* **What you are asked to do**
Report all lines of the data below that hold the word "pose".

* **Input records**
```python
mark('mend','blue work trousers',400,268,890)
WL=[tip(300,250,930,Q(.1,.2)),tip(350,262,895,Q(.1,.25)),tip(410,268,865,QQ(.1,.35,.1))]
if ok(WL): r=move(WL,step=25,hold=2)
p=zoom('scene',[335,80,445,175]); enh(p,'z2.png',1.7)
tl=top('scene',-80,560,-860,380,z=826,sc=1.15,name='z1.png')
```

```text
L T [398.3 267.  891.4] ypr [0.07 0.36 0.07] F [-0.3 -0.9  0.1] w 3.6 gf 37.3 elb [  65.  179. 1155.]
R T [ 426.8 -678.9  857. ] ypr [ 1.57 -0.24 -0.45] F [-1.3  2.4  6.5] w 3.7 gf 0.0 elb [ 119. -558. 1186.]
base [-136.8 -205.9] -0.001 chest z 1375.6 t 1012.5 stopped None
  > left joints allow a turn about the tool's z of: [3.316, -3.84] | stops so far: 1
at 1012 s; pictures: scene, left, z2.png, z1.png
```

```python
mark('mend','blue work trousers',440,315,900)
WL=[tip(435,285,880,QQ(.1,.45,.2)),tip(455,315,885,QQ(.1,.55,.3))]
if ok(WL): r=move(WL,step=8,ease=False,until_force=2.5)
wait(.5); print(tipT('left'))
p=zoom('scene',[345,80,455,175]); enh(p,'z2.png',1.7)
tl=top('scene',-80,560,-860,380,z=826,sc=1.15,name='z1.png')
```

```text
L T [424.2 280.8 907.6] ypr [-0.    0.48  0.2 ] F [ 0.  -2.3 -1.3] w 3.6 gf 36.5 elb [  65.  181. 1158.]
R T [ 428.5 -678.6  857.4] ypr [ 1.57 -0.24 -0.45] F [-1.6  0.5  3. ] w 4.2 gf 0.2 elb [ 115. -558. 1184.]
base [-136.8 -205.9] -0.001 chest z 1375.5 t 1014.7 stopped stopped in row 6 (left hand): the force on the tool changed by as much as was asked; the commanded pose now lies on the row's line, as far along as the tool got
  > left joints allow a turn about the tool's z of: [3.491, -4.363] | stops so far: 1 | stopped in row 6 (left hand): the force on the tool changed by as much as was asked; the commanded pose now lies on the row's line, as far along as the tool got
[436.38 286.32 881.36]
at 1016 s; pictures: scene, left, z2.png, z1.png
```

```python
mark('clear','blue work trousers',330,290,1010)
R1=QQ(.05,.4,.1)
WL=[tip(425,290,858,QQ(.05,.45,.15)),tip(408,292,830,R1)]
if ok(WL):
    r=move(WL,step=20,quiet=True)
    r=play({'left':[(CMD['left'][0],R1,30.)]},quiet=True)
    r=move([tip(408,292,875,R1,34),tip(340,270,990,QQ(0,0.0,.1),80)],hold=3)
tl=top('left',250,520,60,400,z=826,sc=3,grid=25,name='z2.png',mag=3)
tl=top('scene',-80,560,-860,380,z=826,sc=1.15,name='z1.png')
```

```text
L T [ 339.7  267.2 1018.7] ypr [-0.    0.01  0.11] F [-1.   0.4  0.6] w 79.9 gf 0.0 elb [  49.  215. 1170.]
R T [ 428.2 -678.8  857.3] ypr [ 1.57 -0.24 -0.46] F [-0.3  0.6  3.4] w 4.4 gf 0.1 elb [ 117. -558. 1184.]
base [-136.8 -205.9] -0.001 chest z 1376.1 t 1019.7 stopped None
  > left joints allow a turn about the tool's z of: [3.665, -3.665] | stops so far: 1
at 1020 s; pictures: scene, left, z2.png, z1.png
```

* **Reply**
base [-136.8 -205.9] -0.001 chest z 1375.5 t 1014.7 stopped stopped in row 6 (left hand): the force on the tool changed by as much as was asked; the commanded pose now lies on the row's line, as far along as the tool got
  > left joints allow a turn about the tool's z of: [3.491, -4.363] | stops so far: 1 | stopped in row 6 (left hand): the force on the tool changed by as much as was asked; the commanded pose now lies on the row's line, as far along as the tool got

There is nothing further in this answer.